Ayelen Peressini develops a transdisciplinary practice moving in the frontiers of art, design and architecture. In her work, she explores material gestures, forms and spaces in an attempt to create new structures that would allow us to think and re-design the surroundings. With a strong focus on materiality, she creates unique pieces, installations and spatial designs for public and private contexts.
Inês Teles has a strong interest in process, materiality and transformation. Her work is filled with time consuming processes, frequently with a simultaneous sense of density and absence, pursuing a desire to achieve reduction through the act of accumulation. Although her education and artistic practice is rooted in painting, it has expanded into other fields. Painting as a place of dialogue with the surface, as a relationship between figure and background, visibility and invisibility, also began to include questions related to the reading of objects in space.
Walk the Curve is a large-scale installation conceived for Alto de São Bento’s geosite. Out of collaboration comes the desire to create a piece for the public space: starting from a body of work that investigates the different materials and architectural construction processes of the Alentejo region.
Also known as the city’s belvedere, Alto de São Bento is a place for contemplation. A viewpoint which establishes a distance from the city centre and, at night time, an infinitely greater distance given by the action of stargazing. In the act of observation and in line with the introspective nature of the site, a measurement comes along between the subject and the reality, between the subject and the universe.

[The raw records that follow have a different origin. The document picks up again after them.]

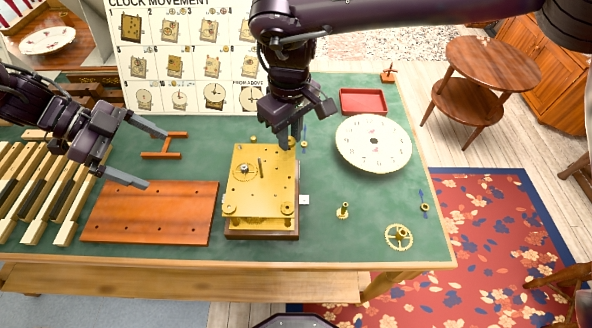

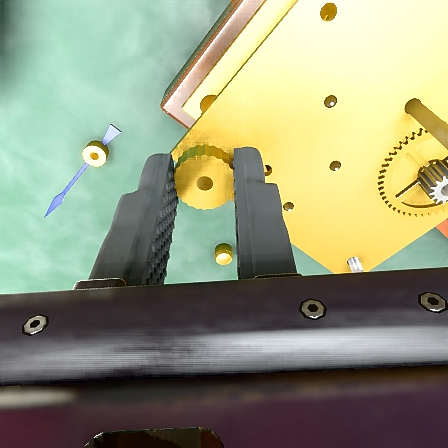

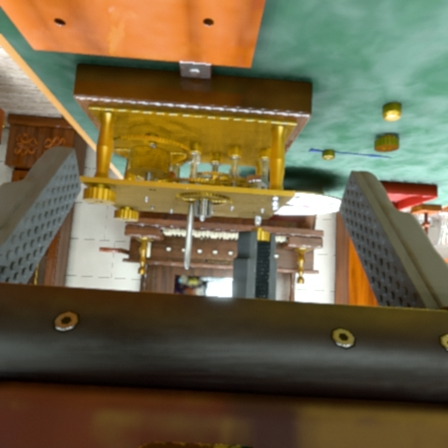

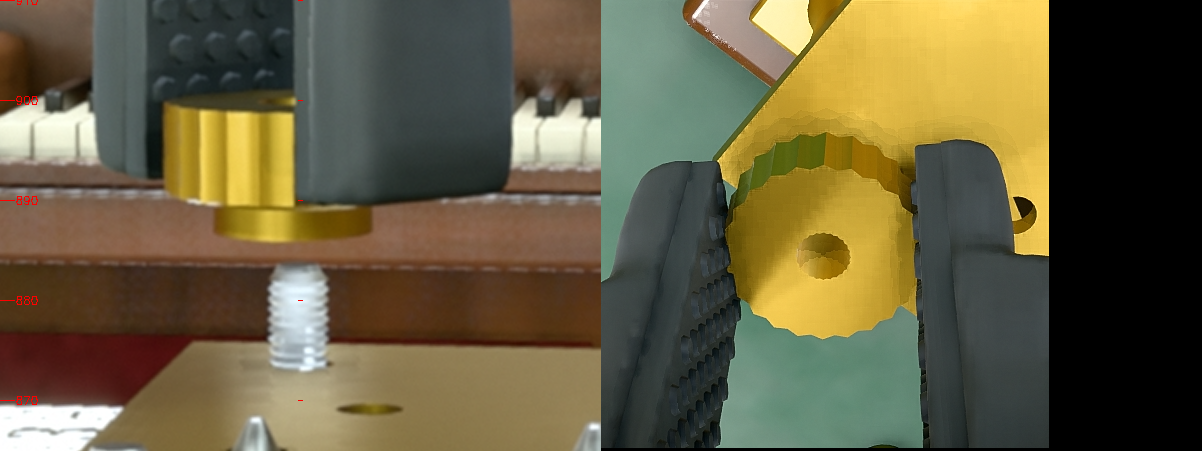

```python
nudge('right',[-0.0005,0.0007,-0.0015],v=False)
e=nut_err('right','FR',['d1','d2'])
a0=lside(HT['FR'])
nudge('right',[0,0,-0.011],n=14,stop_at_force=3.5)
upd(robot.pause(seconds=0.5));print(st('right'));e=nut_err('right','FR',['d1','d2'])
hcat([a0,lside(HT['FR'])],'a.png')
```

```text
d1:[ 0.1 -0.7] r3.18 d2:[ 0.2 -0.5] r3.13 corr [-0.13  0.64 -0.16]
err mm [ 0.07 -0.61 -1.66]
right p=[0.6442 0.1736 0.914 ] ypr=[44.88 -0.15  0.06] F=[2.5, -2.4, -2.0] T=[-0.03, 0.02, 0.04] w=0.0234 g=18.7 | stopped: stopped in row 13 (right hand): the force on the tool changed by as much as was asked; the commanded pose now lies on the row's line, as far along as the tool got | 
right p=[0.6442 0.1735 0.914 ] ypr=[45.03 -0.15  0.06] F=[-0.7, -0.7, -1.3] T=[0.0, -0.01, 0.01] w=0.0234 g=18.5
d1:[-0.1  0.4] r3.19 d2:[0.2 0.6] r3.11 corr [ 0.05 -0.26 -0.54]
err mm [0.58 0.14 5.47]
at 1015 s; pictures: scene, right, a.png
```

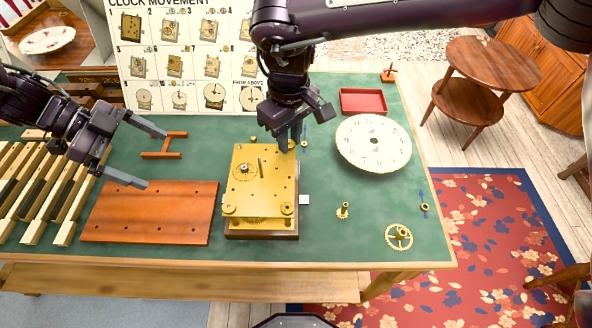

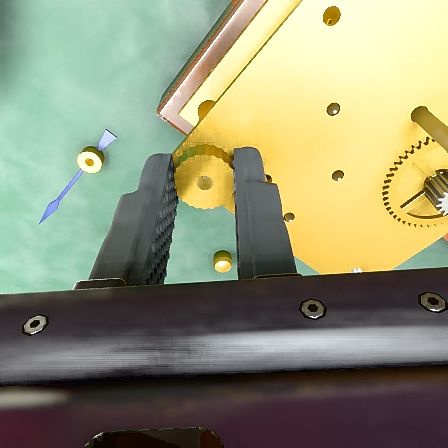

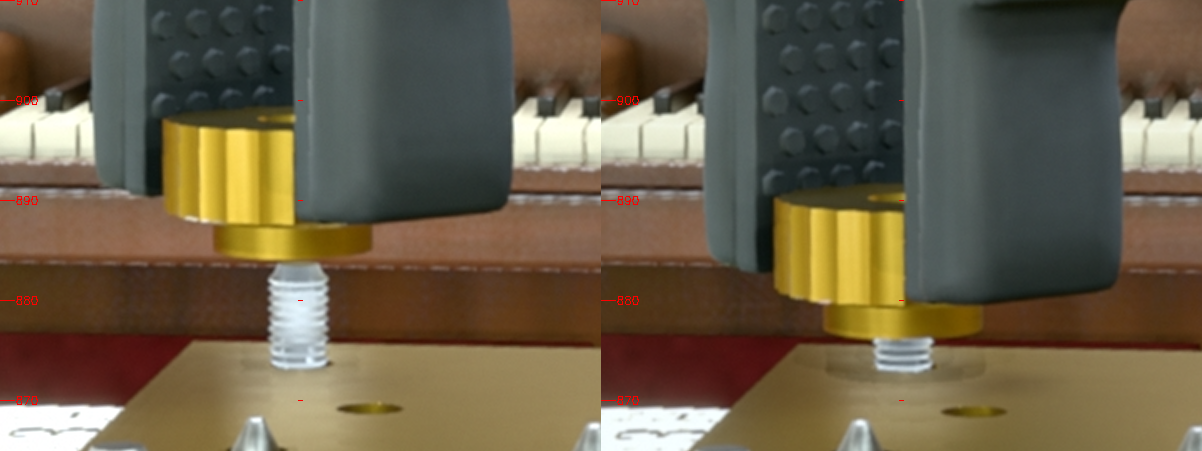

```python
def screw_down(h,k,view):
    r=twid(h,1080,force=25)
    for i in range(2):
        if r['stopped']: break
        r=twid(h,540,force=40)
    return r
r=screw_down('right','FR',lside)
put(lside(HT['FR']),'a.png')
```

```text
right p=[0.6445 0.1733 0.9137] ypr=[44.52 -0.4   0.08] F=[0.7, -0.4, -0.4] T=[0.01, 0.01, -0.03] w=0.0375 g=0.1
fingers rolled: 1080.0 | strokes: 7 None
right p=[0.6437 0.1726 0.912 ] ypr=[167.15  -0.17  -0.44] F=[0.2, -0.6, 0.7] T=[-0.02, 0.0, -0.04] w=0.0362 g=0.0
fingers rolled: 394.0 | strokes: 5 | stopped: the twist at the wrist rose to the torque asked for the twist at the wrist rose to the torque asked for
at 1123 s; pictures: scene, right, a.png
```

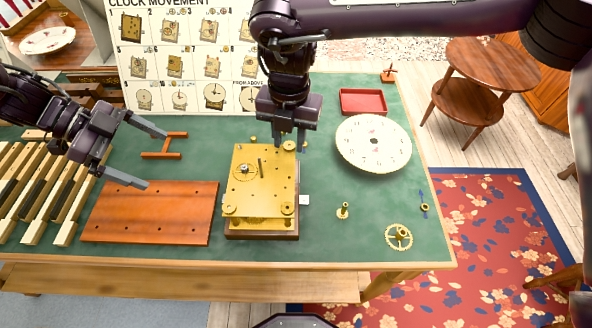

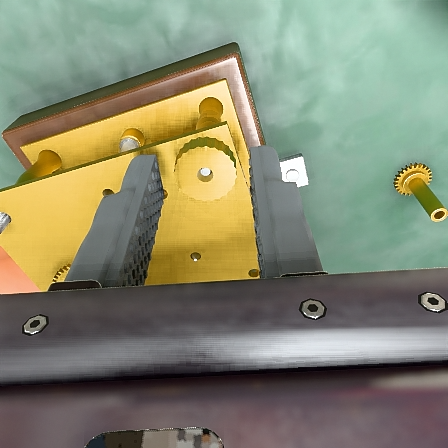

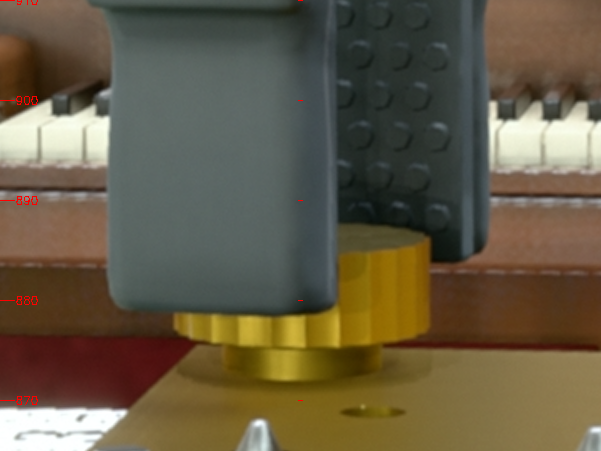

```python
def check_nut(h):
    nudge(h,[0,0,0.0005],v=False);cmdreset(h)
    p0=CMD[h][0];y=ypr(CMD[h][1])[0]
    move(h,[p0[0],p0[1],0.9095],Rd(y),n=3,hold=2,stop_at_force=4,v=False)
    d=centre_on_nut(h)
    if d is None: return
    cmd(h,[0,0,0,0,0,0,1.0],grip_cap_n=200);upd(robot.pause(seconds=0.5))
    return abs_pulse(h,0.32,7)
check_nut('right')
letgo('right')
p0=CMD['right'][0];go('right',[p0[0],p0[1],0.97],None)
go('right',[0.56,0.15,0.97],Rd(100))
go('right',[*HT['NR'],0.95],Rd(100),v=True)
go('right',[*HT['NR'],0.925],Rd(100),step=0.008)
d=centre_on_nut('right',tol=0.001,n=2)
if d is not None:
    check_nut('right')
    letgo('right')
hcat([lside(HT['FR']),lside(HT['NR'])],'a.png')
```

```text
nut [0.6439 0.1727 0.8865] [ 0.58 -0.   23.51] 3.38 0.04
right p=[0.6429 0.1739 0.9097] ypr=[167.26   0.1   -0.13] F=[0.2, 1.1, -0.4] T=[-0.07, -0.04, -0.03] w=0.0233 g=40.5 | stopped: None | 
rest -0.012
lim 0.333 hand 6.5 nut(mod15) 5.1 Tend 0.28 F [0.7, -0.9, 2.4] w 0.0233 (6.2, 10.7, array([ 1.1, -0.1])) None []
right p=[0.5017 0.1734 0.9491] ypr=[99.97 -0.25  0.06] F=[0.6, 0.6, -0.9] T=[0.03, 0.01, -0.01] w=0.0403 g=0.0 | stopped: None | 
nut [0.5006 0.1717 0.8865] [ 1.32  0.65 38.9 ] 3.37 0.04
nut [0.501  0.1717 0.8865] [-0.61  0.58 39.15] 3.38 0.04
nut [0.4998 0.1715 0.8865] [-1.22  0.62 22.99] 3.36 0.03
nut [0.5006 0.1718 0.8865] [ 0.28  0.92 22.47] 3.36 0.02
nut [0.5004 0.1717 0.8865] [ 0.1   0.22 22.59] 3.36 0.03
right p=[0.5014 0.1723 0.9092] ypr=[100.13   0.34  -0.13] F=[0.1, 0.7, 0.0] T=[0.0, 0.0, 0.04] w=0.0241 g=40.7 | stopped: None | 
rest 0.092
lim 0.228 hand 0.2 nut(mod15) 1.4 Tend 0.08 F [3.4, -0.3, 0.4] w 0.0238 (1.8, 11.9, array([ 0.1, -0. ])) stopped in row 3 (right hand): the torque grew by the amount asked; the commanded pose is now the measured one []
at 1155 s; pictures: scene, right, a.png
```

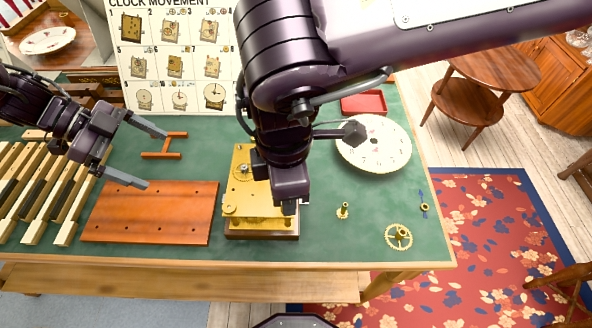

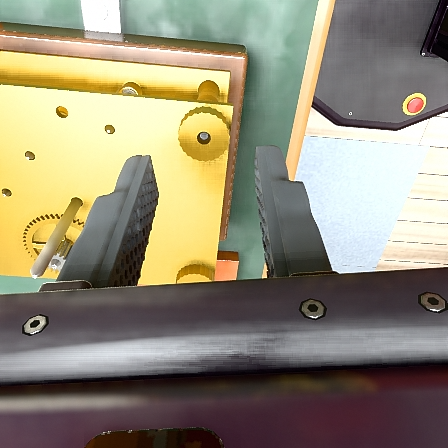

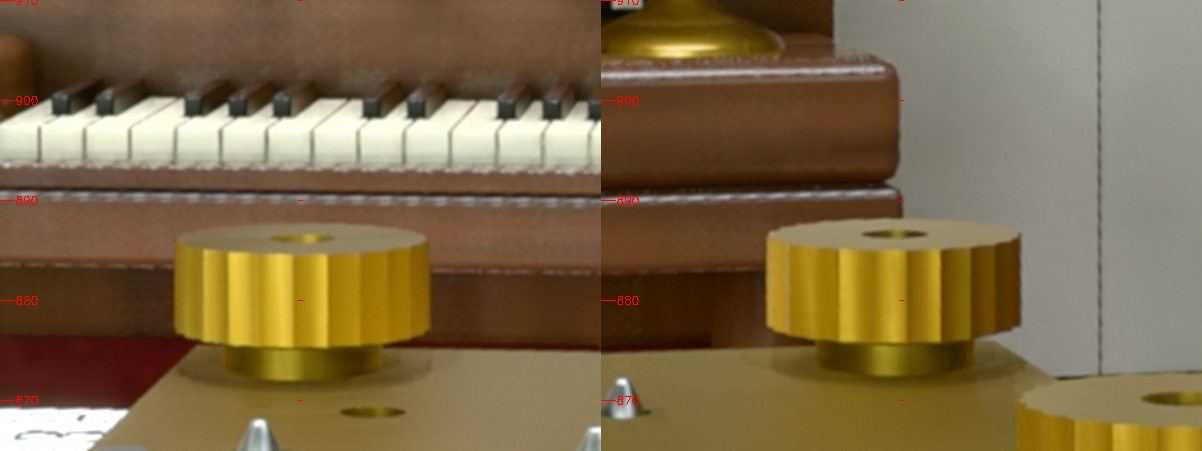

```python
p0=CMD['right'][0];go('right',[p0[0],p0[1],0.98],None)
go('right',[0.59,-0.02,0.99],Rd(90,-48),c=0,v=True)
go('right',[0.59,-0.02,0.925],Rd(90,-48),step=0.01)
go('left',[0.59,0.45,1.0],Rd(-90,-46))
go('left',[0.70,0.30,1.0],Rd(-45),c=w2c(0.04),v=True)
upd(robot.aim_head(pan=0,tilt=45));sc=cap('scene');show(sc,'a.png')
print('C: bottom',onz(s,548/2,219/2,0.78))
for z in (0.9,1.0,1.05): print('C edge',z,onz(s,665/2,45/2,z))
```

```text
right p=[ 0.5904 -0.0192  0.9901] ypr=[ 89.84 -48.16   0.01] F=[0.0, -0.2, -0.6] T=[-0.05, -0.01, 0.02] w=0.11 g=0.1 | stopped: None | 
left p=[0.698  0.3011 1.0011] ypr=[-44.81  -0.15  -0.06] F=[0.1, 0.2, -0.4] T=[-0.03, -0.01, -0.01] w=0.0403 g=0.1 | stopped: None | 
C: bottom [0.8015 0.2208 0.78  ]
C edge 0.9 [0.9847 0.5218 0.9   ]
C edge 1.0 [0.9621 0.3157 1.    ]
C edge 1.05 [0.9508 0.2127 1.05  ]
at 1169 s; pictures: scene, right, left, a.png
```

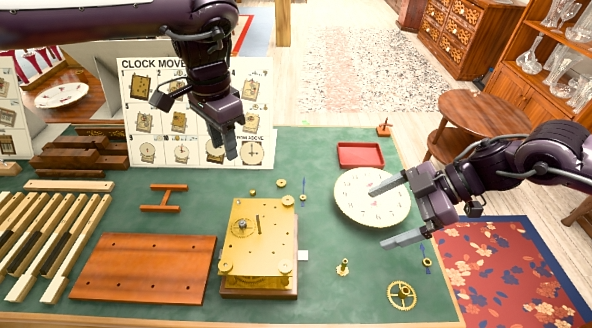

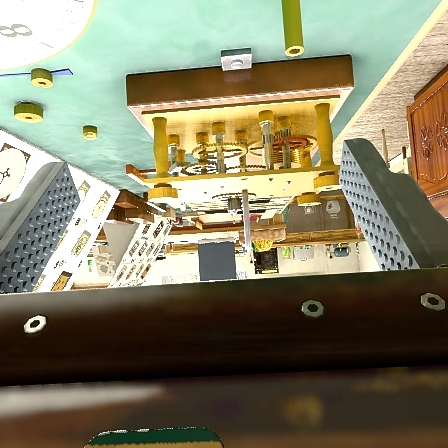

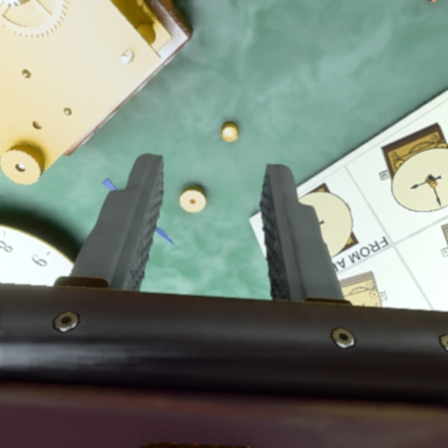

This collaboration started from an investigation of the place, its historical, geophysical and environmental aspects and aims to create an articulation between the architecture and the rural landscape, using a variety of materials including metal, wood, mud and ceramic. In an attempt to reveal the different levels of construction, soil and matter, this intervention has several reading times, expressed through several layers that demand interrogation through the act of walking. As Richard Serra already declared “walking is measuring”.
This year, in further addition to the project, a bilingual publication will be produced, containing not only texts from several authors, such as Raquel Guerra, João Rolaça and Tânia Teixeira, but also photographic and documentary images that illustrate the various construction stages.